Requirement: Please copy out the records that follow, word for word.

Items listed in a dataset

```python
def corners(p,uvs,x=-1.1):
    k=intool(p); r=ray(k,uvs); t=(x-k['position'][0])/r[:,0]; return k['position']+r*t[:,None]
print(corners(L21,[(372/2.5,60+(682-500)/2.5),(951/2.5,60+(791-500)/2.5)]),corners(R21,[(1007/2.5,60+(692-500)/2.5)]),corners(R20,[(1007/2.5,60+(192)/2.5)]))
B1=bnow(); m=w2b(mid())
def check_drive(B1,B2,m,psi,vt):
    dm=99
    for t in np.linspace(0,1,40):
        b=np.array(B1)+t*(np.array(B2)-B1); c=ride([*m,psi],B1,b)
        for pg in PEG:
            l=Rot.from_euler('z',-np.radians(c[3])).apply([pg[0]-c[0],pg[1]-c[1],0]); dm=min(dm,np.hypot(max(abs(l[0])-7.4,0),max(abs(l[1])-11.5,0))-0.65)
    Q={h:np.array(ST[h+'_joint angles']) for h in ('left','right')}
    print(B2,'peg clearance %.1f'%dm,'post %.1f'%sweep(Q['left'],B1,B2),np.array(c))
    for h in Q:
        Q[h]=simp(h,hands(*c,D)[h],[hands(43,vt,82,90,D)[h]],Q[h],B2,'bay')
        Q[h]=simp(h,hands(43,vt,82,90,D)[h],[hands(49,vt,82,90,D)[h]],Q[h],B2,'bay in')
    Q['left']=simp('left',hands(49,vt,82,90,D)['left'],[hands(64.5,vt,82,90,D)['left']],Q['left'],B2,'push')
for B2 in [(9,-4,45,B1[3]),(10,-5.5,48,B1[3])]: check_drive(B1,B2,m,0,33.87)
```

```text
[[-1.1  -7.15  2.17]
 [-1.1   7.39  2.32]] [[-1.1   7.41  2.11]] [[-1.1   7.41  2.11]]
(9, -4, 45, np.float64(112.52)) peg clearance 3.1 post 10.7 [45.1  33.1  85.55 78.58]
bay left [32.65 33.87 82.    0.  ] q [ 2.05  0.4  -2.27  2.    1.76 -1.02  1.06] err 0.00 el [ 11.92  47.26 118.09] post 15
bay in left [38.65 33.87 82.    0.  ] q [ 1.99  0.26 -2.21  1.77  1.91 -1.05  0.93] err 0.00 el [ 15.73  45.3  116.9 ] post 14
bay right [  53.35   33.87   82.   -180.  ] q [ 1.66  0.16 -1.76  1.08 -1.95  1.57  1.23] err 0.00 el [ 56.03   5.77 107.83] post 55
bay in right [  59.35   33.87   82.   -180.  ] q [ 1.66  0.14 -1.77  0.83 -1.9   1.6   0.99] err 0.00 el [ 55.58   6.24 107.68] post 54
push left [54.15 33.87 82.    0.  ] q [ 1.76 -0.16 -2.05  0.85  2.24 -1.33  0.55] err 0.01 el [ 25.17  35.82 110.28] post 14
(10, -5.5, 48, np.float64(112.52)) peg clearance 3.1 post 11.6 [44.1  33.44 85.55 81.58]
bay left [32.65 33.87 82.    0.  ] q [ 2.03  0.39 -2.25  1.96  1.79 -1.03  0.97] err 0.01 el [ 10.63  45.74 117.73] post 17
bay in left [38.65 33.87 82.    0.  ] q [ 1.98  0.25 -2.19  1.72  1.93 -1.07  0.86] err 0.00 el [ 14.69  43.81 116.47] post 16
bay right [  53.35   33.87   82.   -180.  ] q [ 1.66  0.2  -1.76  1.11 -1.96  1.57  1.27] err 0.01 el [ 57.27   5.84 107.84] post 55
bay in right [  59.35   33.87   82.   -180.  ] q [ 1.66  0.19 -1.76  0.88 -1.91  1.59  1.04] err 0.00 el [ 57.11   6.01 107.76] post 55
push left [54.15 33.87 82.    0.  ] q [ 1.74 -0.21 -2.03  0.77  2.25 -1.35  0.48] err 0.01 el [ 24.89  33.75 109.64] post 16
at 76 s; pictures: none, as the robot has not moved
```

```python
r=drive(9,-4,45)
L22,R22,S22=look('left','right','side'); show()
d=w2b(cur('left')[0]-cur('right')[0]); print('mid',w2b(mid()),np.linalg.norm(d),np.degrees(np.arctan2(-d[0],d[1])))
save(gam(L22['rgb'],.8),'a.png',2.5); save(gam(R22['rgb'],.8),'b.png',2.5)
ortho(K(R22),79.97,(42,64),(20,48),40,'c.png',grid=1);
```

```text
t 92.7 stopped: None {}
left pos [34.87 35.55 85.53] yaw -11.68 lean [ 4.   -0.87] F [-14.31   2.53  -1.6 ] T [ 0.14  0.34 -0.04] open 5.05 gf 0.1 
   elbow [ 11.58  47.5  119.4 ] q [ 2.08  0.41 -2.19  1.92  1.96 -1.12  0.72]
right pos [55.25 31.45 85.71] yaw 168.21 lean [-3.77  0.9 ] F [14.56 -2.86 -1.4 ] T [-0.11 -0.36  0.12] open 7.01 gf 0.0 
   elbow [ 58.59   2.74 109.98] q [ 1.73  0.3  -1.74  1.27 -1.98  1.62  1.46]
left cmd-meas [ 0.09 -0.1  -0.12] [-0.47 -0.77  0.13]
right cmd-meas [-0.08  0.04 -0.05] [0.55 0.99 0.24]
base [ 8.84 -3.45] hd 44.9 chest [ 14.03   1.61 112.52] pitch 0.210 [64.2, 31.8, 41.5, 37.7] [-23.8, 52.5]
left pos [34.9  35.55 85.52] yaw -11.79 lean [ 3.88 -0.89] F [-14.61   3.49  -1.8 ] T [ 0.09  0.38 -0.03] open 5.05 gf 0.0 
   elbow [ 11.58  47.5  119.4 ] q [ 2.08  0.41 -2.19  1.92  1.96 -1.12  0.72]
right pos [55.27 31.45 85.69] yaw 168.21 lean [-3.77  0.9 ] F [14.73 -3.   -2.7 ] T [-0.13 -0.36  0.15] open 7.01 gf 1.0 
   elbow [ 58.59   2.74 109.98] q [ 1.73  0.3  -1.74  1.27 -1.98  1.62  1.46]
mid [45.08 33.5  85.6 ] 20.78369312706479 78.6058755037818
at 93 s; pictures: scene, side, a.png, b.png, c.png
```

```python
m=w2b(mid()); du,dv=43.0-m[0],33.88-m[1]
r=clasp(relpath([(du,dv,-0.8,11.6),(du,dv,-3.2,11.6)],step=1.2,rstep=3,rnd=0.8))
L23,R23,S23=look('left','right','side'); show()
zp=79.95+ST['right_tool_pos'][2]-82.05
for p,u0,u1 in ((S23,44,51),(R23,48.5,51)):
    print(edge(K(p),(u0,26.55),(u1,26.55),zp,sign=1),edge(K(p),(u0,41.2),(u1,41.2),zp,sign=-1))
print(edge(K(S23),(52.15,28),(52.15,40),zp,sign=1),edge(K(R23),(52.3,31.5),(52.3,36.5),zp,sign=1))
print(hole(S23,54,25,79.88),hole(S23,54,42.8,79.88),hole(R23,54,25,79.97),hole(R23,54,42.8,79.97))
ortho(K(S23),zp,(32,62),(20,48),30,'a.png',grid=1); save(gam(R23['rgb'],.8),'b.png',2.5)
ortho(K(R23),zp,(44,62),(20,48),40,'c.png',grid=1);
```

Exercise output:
```python
def corners(p,uvs,x=-1.1):
    k=intool(p); r=ray(k,uvs); t=(x-k['position'][0])/r[:,0]; return k['position']+r*t[:,None]
print(corners(L21,[(372/2.5,60+(682-500)/2.5),(951/2.5,60+(791-500)/2.5)]),corners(R21,[(1007/2.5,60+(692-500)/2.5)]),corners(R20,[(1007/2.5,60+(192)/2.5)]))
B1=bnow(); m=w2b(mid())
def check_drive(B1,B2,m,psi,vt):
    dm=99
    for t in np.linspace(0,1,40):
        b=np.array(B1)+t*(np.array(B2)-B1); c=ride([*m,psi],B1,b)
        for pg in PEG:
            l=Rot.from_euler('z',-np.radians(c[3])).apply([pg[0]-c[0],pg[1]-c[1],0]); dm=min(dm,np.hypot(max(abs(l[0])-7.4,0),max(abs(l[1])-11.5,0))-0.65)
    Q={h:np.array(ST[h+'_joint angles']) for h in ('left','right')}
    print(B2,'peg clearance %.1f'%dm,'post %.1f'%sweep(Q['left'],B1,B2),np.array(c))
    for h in Q:
        Q[h]=simp(h,hands(*c,D)[h],[hands(43,vt,82,90,D)[h]],Q[h],B2,'bay')
        Q[h]=simp(h,hands(43,vt,82,90,D)[h],[hands(49,vt,82,90,D)[h]],Q[h],B2,'bay in')
    Q['left']=simp('left',hands(49,vt,82,90,D)['left'],[hands(64.5,vt,82,90,D)['left']],Q['left'],B2,'push')
for B2 in [(9,-4,45,B1[3]),(10,-5.5,48,B1[3])]: check_drive(B1,B2,m,0,33.87)
```

```text
[[-1.1  -7.15  2.17]
 [-1.1   7.39  2.32]] [[-1.1   7.41  2.11]] [[-1.1   7.41  2.11]]
(9, -4, 45, np.float64(112.52)) peg clearance 3.1 post 10.7 [45.1  33.1  85.55 78.58]
bay left [32.65 33.87 82.    0.  ] q [ 2.05  0.4  -2.27  2.    1.76 -1.02  1.06] err 0.00 el [ 11.92  47.26 118.09] post 15
bay in left [38.65 33.87 82.    0.  ] q [ 1.99  0.26 -2.21  1.77  1.91 -1.05  0.93] err 0.00 el [ 15.73  45.3  116.9 ] post 14
bay right [  53.35   33.87   82.   -180.  ] q [ 1.66  0.16 -1.76  1.08 -1.95  1.57  1.23] err 0.00 el [ 56.03   5.77 107.83] post 55
bay in right [  59.35   33.87   82.   -180.  ] q [ 1.66  0.14 -1.77  0.83 -1.9   1.6   0.99] err 0.00 el [ 55.58   6.24 107.68] post 54
push left [54.15 33.87 82.    0.  ] q [ 1.76 -0.16 -2.05  0.85  2.24 -1.33  0.55] err 0.01 el [ 25.17  35.82 110.28] post 14
(10, -5.5, 48, np.float64(112.52)) peg clearance 3.1 post 11.6 [44.1  33.44 85.55 81.58]
bay left [32.65 33.87 82.    0.  ] q [ 2.03  0.39 -2.25  1.96  1.79 -1.03  0.97] err 0.01 el [ 10.63  45.74 117.73] post 17
bay in left [38.65 33.87 82.    0.  ] q [ 1.98  0.25 -2.19  1.72  1.93 -1.07  0.86] err 0.00 el [ 14.69  43.81 116.47] post 16
bay right [  53.35   33.87   82.   -180.  ] q [ 1.66  0.2  -1.76  1.11 -1.96  1.57  1.27] err 0.01 el [ 57.27   5.84 107.84] post 55
bay in right [  59.35   33.87   82.   -180.  ] q [ 1.66  0.19 -1.76  0.88 -1.91  1.59  1.04] err 0.00 el [ 57.11   6.01 107.76] post 55
push left [54.15 33.87 82.    0.  ] q [ 1.74 -0.21 -2.03  0.77  2.25 -1.35  0.48] err 0.01 el [ 24.89  33.75 109.64] post 16
at 76 s; pictures: none, as the robot has not moved
```

```python
r=drive(9,-4,45)
L22,R22,S22=look('left','right','side'); show()
d=w2b(cur('left')[0]-cur('right')[0]); print('mid',w2b(mid()),np.linalg.norm(d),np.degrees(np.arctan2(-d[0],d[1])))
save(gam(L22['rgb'],.8),'a.png',2.5); save(gam(R22['rgb'],.8),'b.png',2.5)
ortho(K(R22),79.97,(42,64),(20,48),40,'c.png',grid=1);
```

```text
t 92.7 stopped: None {}
left pos [34.87 35.55 85.53] yaw -11.68 lean [ 4.   -0.87] F [-14.31   2.53  -1.6 ] T [ 0.14  0.34 -0.04] open 5.05 gf 0.1 
   elbow [ 11.58  47.5  119.4 ] q [ 2.08  0.41 -2.19  1.92  1.96 -1.12  0.72]
right pos [55.25 31.45 85.71] yaw 168.21 lean [-3.77  0.9 ] F [14.56 -2.86 -1.4 ] T [-0.11 -0.36  0.12] open 7.01 gf 0.0 
   elbow [ 58.59   2.74 109.98] q [ 1.73  0.3  -1.74  1.27 -1.98  1.62  1.46]
left cmd-meas [ 0.09 -0.1  -0.12] [-0.47 -0.77  0.13]
right cmd-meas [-0.08  0.04 -0.05] [0.55 0.99 0.24]
base [ 8.84 -3.45] hd 44.9 chest [ 14.03   1.61 112.52] pitch 0.210 [64.2, 31.8, 41.5, 37.7] [-23.8, 52.5]
left pos [34.9  35.55 85.52] yaw -11.79 lean [ 3.88 -0.89] F [-14.61   3.49  -1.8 ] T [ 0.09  0.38 -0.03] open 5.05 gf 0.0 
   elbow [ 11.58  47.5  119.4 ] q [ 2.08  0.41 -2.19  1.92  1.96 -1.12  0.72]
right pos [55.27 31.45 85.69] yaw 168.21 lean [-3.77  0.9 ] F [14.73 -3.   -2.7 ] T [-0.13 -0.36  0.15] open 7.01 gf 1.0 
   elbow [ 58.59   2.74 109.98] q [ 1.73  0.3  -1.74  1.27 -1.98  1.62  1.46]
mid [45.08 33.5  85.6 ] 20.78369312706479 78.6058755037818
at 93 s; pictures: scene, side, a.png, b.png, c.png
```

```python
m=w2b(mid()); du,dv=43.0-m[0],33.88-m[1]
r=clasp(relpath([(du,dv,-0.8,11.6),(du,dv,-3.2,11.6)],step=1.2,rstep=3,rnd=0.8))
L23,R23,S23=look('left','right','side'); show()
zp=79.95+ST['right_tool_pos'][2]-82.05
for p,u0,u1 in ((S23,44,51),(R23,48.5,51)):
    print(edge(K(p),(u0,26.55),(u1,26.55),zp,sign=1),edge(K(p),(u0,41.2),(u1,41.2),zp,sign=-1))
print(edge(K(S23),(52.15,28),(52.15,40),zp,sign=1),edge(K(R23),(52.3,31.5),(52.3,36.5),zp,sign=1))
print(hole(S23,54,25,79.88),hole(S23,54,42.8,79.88),hole(R23,54,25,79.97),hole(R23,54,42.8,79.97))
ortho(K(S23),zp,(32,62),(20,48),30,'a.png',grid=1); save(gam(R23['rgb'],.8),'b.png',2.5)
ortho(K(R23),zp,(44,62),(20,48),40,'c.png',grid=1);
```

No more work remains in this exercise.